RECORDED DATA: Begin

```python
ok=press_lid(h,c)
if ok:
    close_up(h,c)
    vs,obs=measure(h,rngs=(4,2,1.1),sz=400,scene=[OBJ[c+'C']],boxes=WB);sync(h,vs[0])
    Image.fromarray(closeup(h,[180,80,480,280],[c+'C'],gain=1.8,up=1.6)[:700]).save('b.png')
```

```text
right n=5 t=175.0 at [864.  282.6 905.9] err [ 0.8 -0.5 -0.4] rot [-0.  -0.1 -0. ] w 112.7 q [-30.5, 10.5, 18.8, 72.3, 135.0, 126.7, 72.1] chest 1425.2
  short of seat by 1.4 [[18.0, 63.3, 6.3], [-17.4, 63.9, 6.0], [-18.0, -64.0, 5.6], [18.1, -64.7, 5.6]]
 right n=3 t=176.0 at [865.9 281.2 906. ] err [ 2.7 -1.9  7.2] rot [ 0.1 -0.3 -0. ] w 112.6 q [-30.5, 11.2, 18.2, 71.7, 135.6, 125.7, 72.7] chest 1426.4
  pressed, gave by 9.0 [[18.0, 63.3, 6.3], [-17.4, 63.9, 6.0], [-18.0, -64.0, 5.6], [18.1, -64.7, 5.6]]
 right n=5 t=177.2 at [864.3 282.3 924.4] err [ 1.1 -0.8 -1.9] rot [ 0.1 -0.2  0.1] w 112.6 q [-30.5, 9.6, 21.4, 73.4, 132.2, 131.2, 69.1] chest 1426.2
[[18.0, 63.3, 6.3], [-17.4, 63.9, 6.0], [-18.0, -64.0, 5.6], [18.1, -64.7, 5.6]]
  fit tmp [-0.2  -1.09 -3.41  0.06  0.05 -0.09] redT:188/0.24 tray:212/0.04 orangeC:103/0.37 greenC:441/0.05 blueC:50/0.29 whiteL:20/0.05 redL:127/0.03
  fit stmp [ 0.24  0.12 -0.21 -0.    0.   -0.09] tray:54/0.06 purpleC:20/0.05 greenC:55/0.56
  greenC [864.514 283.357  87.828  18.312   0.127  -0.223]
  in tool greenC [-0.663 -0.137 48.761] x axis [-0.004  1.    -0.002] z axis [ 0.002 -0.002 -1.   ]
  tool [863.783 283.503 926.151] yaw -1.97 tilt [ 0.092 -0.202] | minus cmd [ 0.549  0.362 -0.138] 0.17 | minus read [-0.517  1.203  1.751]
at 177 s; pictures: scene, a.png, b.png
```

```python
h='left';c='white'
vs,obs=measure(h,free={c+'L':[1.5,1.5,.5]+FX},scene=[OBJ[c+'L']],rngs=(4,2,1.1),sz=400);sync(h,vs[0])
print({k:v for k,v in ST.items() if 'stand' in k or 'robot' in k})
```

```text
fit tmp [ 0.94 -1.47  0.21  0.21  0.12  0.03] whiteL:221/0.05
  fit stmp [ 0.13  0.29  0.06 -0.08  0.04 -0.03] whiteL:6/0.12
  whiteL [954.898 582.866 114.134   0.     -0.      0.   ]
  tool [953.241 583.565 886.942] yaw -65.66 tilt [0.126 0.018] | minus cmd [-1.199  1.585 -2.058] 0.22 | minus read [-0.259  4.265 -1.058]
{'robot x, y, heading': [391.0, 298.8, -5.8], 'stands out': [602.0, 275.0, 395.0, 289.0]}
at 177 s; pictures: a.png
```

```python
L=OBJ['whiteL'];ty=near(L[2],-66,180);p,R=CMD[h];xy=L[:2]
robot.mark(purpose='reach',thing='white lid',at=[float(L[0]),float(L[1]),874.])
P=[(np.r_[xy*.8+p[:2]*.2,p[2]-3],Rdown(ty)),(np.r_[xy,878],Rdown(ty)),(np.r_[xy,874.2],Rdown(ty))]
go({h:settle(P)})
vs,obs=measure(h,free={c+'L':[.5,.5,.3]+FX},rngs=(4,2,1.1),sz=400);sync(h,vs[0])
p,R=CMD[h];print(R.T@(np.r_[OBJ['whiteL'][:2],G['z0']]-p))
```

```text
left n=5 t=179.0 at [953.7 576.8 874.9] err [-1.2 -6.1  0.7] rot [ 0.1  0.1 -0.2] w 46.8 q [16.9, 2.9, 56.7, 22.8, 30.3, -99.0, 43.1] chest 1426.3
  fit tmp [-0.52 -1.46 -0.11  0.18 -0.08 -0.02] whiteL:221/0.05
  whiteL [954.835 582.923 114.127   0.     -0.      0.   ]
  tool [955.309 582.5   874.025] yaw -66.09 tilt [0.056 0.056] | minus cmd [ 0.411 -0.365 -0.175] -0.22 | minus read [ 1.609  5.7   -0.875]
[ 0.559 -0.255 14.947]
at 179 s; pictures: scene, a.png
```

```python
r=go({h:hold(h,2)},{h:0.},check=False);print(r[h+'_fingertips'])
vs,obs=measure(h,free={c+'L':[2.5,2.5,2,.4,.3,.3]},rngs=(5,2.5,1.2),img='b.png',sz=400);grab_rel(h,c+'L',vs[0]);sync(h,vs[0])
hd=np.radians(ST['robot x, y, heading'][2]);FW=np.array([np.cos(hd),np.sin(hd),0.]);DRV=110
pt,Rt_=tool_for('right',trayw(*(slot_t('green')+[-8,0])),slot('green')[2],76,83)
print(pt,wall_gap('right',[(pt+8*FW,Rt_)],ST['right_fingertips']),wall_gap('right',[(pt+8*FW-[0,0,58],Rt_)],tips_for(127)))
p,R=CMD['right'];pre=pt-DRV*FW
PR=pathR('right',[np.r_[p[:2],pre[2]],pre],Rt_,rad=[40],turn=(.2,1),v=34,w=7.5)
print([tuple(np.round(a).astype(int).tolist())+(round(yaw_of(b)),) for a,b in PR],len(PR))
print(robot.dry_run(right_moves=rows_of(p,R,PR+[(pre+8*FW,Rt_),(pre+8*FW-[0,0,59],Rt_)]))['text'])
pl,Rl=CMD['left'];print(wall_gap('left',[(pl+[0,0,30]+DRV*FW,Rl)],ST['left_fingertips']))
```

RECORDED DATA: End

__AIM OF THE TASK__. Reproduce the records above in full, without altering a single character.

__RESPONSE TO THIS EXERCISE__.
```python
ok=press_lid(h,c)
if ok:
    close_up(h,c)
    vs,obs=measure(h,rngs=(4,2,1.1),sz=400,scene=[OBJ[c+'C']],boxes=WB);sync(h,vs[0])
    Image.fromarray(closeup(h,[180,80,480,280],[c+'C'],gain=1.8,up=1.6)[:700]).save('b.png')
```

```text
right n=5 t=175.0 at [864.  282.6 905.9] err [ 0.8 -0.5 -0.4] rot [-0.  -0.1 -0. ] w 112.7 q [-30.5, 10.5, 18.8, 72.3, 135.0, 126.7, 72.1] chest 1425.2
  short of seat by 1.4 [[18.0, 63.3, 6.3], [-17.4, 63.9, 6.0], [-18.0, -64.0, 5.6], [18.1, -64.7, 5.6]]
 right n=3 t=176.0 at [865.9 281.2 906. ] err [ 2.7 -1.9  7.2] rot [ 0.1 -0.3 -0. ] w 112.6 q [-30.5, 11.2, 18.2, 71.7, 135.6, 125.7, 72.7] chest 1426.4
  pressed, gave by 9.0 [[18.0, 63.3, 6.3], [-17.4, 63.9, 6.0], [-18.0, -64.0, 5.6], [18.1, -64.7, 5.6]]
 right n=5 t=177.2 at [864.3 282.3 924.4] err [ 1.1 -0.8 -1.9] rot [ 0.1 -0.2  0.1] w 112.6 q [-30.5, 9.6, 21.4, 73.4, 132.2, 131.2, 69.1] chest 1426.2
[[18.0, 63.3, 6.3], [-17.4, 63.9, 6.0], [-18.0, -64.0, 5.6], [18.1, -64.7, 5.6]]
  fit tmp [-0.2  -1.09 -3.41  0.06  0.05 -0.09] redT:188/0.24 tray:212/0.04 orangeC:103/0.37 greenC:441/0.05 blueC:50/0.29 whiteL:20/0.05 redL:127/0.03
  fit stmp [ 0.24  0.12 -0.21 -0.    0.   -0.09] tray:54/0.06 purpleC:20/0.05 greenC:55/0.56
  greenC [864.514 283.357  87.828  18.312   0.127  -0.223]
  in tool greenC [-0.663 -0.137 48.761] x axis [-0.004  1.    -0.002] z axis [ 0.002 -0.002 -1.   ]
  tool [863.783 283.503 926.151] yaw -1.97 tilt [ 0.092 -0.202] | minus cmd [ 0.549  0.362 -0.138] 0.17 | minus read [-0.517  1.203  1.751]
at 177 s; pictures: scene, a.png, b.png
```

```python
h='left';c='white'
vs,obs=measure(h,free={c+'L':[1.5,1.5,.5]+FX},scene=[OBJ[c+'L']],rngs=(4,2,1.1),sz=400);sync(h,vs[0])
print({k:v for k,v in ST.items() if 'stand' in k or 'robot' in k})
```

```text
fit tmp [ 0.94 -1.47  0.21  0.21  0.12  0.03] whiteL:221/0.05
  fit stmp [ 0.13  0.29  0.06 -0.08  0.04 -0.03] whiteL:6/0.12
  whiteL [954.898 582.866 114.134   0.     -0.      0.   ]
  tool [953.241 583.565 886.942] yaw -65.66 tilt [0.126 0.018] | minus cmd [-1.199  1.585 -2.058] 0.22 | minus read [-0.259  4.265 -1.058]
{'robot x, y, heading': [391.0, 298.8, -5.8], 'stands out': [602.0, 275.0, 395.0, 289.0]}
at 177 s; pictures: a.png
```

```python
L=OBJ['whiteL'];ty=near(L[2],-66,180);p,R=CMD[h];xy=L[:2]
robot.mark(purpose='reach',thing='white lid',at=[float(L[0]),float(L[1]),874.])
P=[(np.r_[xy*.8+p[:2]*.2,p[2]-3],Rdown(ty)),(np.r_[xy,878],Rdown(ty)),(np.r_[xy,874.2],Rdown(ty))]
go({h:settle(P)})
vs,obs=measure(h,free={c+'L':[.5,.5,.3]+FX},rngs=(4,2,1.1),sz=400);sync(h,vs[0])
p,R=CMD[h];print(R.T@(np.r_[OBJ['whiteL'][:2],G['z0']]-p))
```

```text
left n=5 t=179.0 at [953.7 576.8 874.9] err [-1.2 -6.1  0.7] rot [ 0.1  0.1 -0.2] w 46.8 q [16.9, 2.9, 56.7, 22.8, 30.3, -99.0, 43.1] chest 1426.3
  fit tmp [-0.52 -1.46 -0.11  0.18 -0.08 -0.02] whiteL:221/0.05
  whiteL [954.835 582.923 114.127   0.     -0.      0.   ]
  tool [955.309 582.5   874.025] yaw -66.09 tilt [0.056 0.056] | minus cmd [ 0.411 -0.365 -0.175] -0.22 | minus read [ 1.609  5.7   -0.875]
[ 0.559 -0.255 14.947]
at 179 s; pictures: scene, a.png
```

```python
r=go({h:hold(h,2)},{h:0.},check=False);print(r[h+'_fingertips'])
vs,obs=measure(h,free={c+'L':[2.5,2.5,2,.4,.3,.3]},rngs=(5,2.5,1.2),img='b.png',sz=400);grab_rel(h,c+'L',vs[0]);sync(h,vs[0])
hd=np.radians(ST['robot x, y, heading'][2]);FW=np.array([np.cos(hd),np.sin(hd),0.]);DRV=110
pt,Rt_=tool_for('right',trayw(*(slot_t('green')+[-8,0])),slot('green')[2],76,83)
print(pt,wall_gap('right',[(pt+8*FW,Rt_)],ST['right_fingertips']),wall_gap('right',[(pt+8*FW-[0,0,58],Rt_)],tips_for(127)))
p,R=CMD['right'];pre=pt-DRV*FW
PR=pathR('right',[np.r_[p[:2],pre[2]],pre],Rt_,rad=[40],turn=(.2,1),v=34,w=7.5)
print([tuple(np.round(a).astype(int).tolist())+(round(yaw_of(b)),) for a,b in PR],len(PR))
print(robot.dry_run(right_moves=rows_of(p,R,PR+[(pre+8*FW,Rt_),(pre+8*FW-[0,0,59],Rt_)]))['text'])
pl,Rl=CMD['left'];print(wall_gap('left',[(pl+[0,0,30]+DRV*FW,Rl)],ST['left_fingertips']))
```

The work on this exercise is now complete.